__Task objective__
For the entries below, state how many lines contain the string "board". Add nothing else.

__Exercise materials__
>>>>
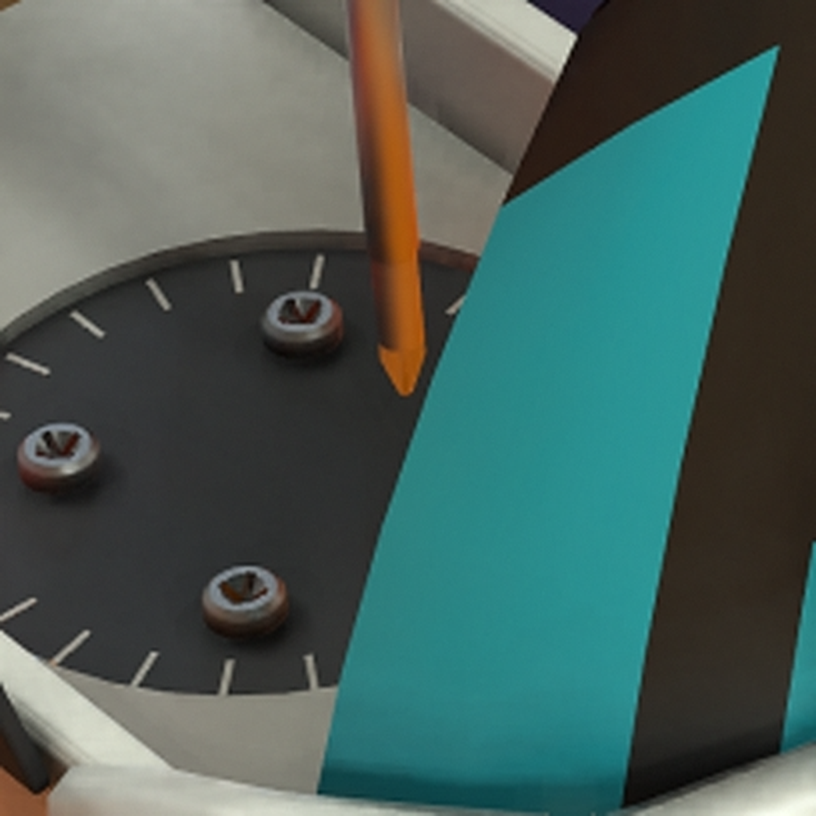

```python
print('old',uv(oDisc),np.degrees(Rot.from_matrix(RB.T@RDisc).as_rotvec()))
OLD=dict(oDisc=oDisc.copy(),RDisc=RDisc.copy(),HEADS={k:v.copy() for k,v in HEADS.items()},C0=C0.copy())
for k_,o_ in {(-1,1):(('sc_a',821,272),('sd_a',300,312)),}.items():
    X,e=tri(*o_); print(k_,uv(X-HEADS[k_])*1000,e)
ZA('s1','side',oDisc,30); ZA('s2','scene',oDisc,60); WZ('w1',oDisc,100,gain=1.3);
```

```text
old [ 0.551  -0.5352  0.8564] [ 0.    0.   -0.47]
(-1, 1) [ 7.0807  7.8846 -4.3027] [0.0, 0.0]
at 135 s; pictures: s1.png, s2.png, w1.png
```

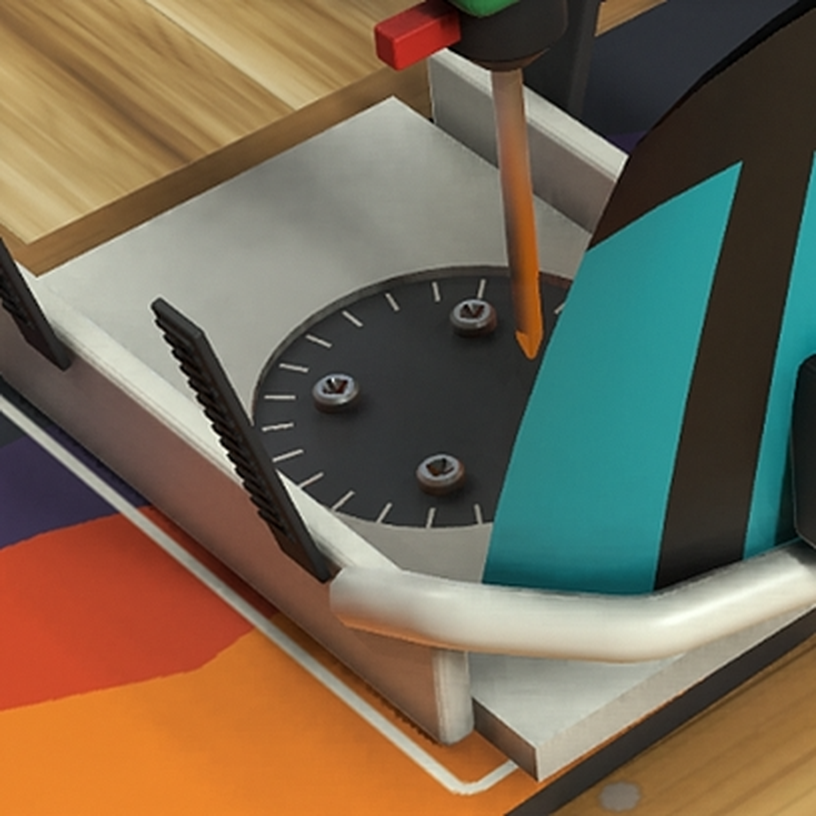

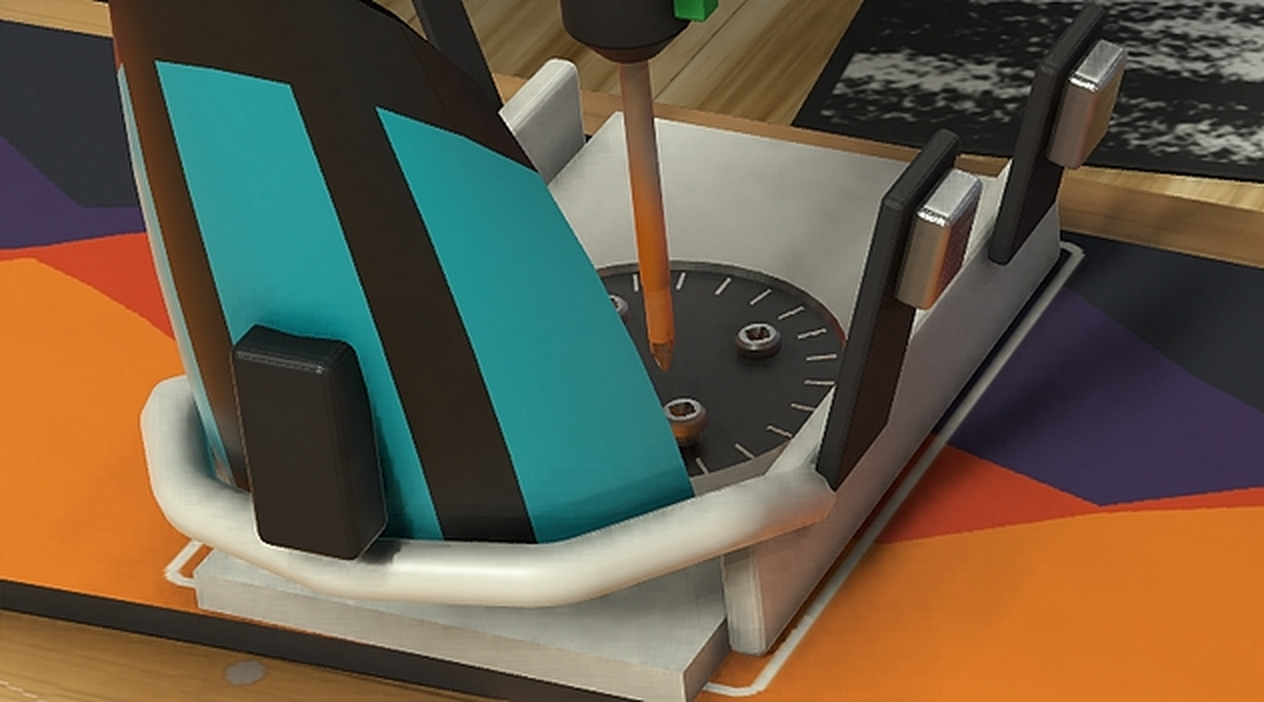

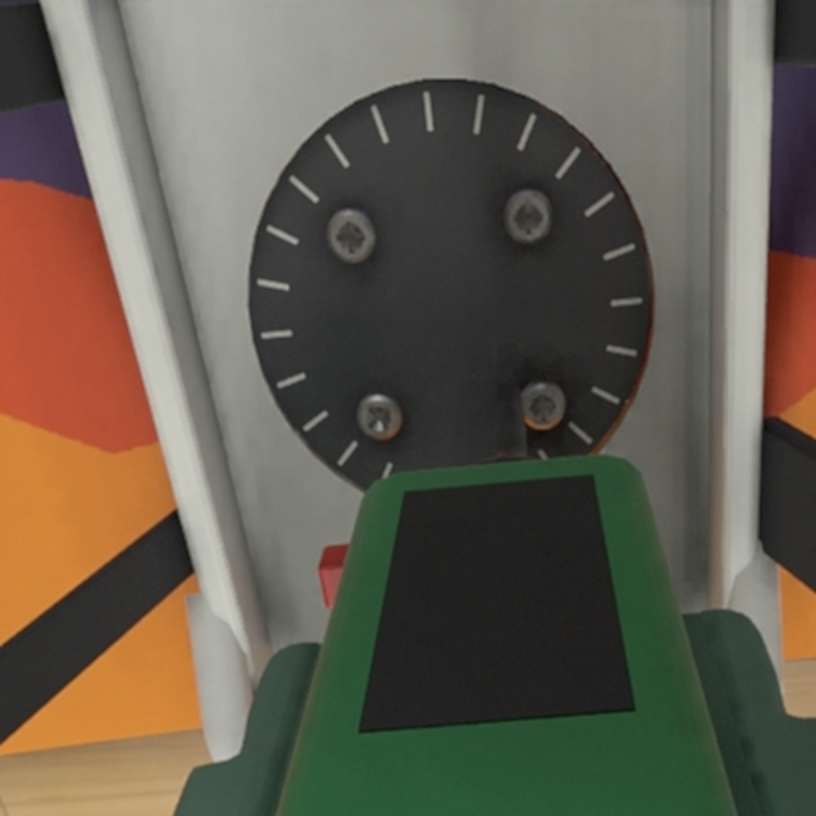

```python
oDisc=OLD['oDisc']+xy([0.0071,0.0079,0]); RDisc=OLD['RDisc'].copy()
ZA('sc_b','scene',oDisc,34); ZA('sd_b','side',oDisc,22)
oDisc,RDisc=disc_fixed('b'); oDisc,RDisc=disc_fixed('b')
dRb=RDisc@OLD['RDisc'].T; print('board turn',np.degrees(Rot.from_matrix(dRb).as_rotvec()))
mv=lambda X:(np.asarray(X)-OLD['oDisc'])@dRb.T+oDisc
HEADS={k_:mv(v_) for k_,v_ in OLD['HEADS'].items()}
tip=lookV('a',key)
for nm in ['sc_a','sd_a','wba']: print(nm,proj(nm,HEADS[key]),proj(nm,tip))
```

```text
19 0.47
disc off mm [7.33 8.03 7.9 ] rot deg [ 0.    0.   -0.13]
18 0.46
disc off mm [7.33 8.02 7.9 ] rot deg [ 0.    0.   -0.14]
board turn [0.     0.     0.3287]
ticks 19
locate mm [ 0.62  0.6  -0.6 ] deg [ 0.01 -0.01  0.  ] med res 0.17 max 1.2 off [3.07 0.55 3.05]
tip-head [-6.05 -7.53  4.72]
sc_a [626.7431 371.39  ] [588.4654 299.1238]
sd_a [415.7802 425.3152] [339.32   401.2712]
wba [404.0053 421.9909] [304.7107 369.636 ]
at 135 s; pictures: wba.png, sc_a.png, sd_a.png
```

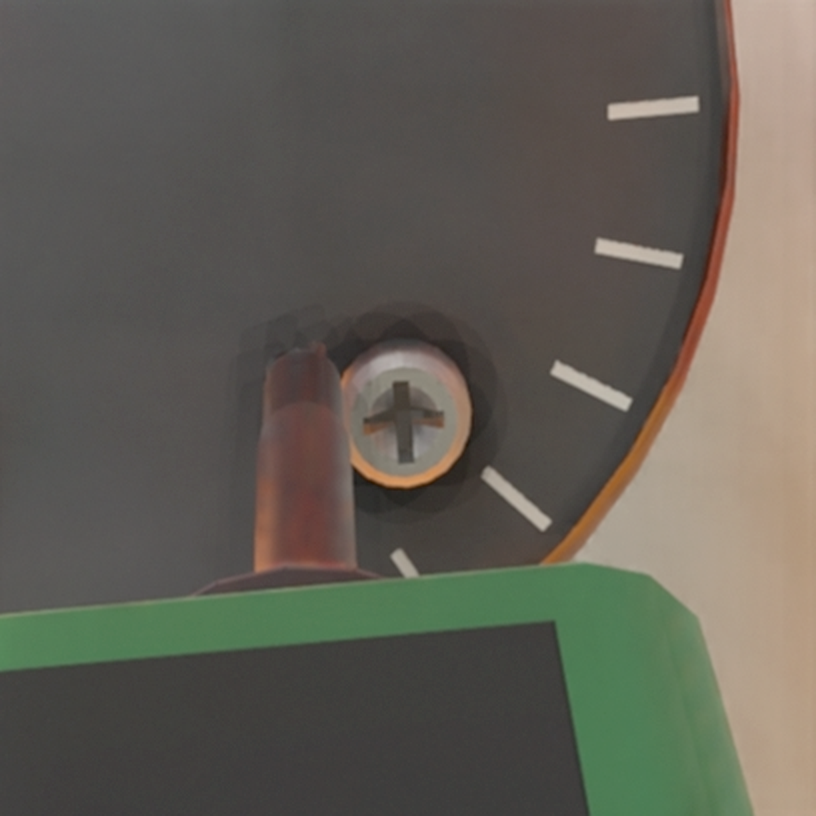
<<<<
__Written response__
2